Segundo o consenso dos analistas citado no vídeo, sim: 12 das 14 casas que cobrem o papel recomendam compra, com potencial de alta em torno de 52%. A queda de 40% em 2026 foi atribuída à alta do ouro (~160% desde 2025), que encareceu a fabricação, e não a uma queda de vendas — a venda na mesma loja subiu quase 10% no período.
Por que a Vulcabras caiu mesmo com receita recorde?
A receita subiu 10% e bateu recorde, mas o lucro caiu 20% por causa da despesa financeira, que quase dobrou. É um problema de estrutura de capital, não de vendas.
Vale a pena investir em Renner (LREN3) com o juro tão alto?
O juro alto é justamente o principal risco citado — ele segura o crédito parcelado, que é o motor de compra de roupa no Brasil. Ainda assim, o lucro do último trimestre foi recorde e a margem foi a maior da história da empresa, o que os analistas cobrindo o papel (11 de 15 recomendando compra) colocam como contrapeso.

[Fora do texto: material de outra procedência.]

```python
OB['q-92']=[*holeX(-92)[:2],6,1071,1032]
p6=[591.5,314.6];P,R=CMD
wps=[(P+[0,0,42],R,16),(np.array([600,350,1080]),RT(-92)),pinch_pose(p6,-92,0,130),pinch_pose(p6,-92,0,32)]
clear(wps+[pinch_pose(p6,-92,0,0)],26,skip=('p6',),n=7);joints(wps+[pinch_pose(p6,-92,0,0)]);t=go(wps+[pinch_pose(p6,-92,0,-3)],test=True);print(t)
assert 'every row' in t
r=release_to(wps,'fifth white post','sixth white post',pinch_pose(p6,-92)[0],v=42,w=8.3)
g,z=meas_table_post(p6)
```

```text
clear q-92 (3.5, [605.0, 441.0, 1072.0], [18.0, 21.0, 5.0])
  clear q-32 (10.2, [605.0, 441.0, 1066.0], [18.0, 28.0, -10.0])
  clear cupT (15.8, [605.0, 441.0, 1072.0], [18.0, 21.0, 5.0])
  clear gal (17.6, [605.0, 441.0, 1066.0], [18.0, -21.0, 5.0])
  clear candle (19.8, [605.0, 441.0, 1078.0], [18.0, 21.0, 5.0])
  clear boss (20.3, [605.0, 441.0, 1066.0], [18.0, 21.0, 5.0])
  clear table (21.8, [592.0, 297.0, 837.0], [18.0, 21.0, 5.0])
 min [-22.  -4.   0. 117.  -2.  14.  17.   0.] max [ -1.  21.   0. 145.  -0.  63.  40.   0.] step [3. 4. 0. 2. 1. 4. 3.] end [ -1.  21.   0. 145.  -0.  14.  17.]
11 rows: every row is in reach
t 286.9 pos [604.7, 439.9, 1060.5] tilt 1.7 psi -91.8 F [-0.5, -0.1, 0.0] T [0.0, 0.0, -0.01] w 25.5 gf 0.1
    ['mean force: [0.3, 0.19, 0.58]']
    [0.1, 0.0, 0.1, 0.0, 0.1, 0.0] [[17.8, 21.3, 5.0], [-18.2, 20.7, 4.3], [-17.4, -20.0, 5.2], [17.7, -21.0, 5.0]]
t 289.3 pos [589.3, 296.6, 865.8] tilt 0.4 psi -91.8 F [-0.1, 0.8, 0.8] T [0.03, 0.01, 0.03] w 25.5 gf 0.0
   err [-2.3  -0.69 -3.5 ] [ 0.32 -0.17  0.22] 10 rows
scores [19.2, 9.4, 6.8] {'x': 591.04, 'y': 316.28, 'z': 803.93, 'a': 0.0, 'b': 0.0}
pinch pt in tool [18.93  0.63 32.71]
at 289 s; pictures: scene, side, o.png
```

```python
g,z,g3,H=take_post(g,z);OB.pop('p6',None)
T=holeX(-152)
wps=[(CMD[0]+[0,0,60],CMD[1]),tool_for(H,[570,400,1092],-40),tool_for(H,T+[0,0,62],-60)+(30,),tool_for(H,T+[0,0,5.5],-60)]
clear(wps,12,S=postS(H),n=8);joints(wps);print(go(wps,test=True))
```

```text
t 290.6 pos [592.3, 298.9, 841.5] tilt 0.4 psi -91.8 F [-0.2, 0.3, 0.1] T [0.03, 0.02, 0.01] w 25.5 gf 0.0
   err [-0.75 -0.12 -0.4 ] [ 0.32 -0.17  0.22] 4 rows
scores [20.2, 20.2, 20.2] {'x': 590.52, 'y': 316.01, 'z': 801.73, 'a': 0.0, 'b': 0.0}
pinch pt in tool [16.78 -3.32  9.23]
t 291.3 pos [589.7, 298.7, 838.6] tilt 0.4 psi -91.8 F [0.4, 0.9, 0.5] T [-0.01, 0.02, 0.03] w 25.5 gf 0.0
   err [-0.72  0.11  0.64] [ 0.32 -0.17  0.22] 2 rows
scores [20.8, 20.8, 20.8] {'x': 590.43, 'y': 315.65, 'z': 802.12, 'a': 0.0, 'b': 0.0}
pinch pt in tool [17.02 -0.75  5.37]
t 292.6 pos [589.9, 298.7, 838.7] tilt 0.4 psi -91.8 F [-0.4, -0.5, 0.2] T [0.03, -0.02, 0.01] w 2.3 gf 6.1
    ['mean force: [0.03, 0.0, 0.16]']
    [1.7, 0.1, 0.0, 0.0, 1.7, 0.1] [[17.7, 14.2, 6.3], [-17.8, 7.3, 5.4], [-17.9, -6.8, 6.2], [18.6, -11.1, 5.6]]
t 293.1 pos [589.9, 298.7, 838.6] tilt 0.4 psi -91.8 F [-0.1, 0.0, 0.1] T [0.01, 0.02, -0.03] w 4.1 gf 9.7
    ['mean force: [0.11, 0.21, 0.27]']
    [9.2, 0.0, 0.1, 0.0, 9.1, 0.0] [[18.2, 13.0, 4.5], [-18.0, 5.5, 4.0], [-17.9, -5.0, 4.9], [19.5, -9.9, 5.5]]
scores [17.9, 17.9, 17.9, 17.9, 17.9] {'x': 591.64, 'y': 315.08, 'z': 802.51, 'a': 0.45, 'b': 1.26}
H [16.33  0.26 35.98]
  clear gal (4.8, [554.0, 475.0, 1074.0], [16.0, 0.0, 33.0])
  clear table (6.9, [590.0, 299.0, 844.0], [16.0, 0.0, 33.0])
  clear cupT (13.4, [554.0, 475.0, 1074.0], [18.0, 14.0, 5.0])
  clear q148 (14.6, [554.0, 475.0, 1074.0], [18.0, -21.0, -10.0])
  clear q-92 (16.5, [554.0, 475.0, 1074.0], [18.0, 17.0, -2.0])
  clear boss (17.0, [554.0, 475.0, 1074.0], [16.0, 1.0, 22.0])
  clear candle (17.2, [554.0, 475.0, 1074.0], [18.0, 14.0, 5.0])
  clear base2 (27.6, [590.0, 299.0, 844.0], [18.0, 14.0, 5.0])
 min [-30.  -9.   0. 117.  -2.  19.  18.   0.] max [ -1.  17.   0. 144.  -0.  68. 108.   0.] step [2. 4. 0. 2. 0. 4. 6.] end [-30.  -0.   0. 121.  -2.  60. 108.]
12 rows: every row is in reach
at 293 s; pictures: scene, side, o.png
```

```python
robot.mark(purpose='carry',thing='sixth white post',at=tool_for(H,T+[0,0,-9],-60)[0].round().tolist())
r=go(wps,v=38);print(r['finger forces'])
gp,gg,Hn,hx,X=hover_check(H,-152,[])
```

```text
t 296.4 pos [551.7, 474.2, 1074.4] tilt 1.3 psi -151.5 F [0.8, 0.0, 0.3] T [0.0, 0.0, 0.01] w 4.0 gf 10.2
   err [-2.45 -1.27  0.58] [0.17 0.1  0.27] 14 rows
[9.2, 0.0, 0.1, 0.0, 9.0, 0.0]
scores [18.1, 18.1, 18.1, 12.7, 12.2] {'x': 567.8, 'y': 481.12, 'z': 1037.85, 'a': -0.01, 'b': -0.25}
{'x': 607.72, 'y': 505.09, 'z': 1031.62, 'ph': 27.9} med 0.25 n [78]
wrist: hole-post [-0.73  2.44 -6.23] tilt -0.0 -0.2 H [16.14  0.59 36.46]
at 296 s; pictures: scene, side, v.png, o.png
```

Por que a Track&Field (TFCO4) tem tão pouca cobertura?
É uma small cap: baixo volume negociado, poucos analistas acompanhando (6 casas), o que faz o preço demorar mais para refletir um resultado bom. É o mesmo motivo que também aumenta o risco de liquidez para quem for comprar ou vender rápido.
Por que a Dasa (DASA3) não entrou na lista de ações baratas?
Porque só bateu uma das duas camadas do filtro. O preço pode até estar descontado em alguns modelos, mas a saúde financeira reprova: dívida acima de R$5 bilhões, lucro do trimestre mais recente de apenas R$9 milhões, e concorrentes diretas se consolidando. Nenhum banco cobrindo o papel recomenda compra hoje.
O que fica desse filtro
Em 2018 a Magazine Luiza também era ação de setor castigado, achada por poucos gestores como tese fora do óbvio — e virou uma das maiores altas da Bolsa nos anos seguintes. A pergunta que fica para Vivara, Vulcabras, Renner e Track&Field é a mesma: qual delas é a próxima Magalu, e qual delas — se alguma — é a próxima Dasa. O filtro não responde isso sozinho. Ele só separa quem tem motivo real para estar barato de quem só parece barato.
Este conteúdo não é recomendação de compra ou venda das ações citadas.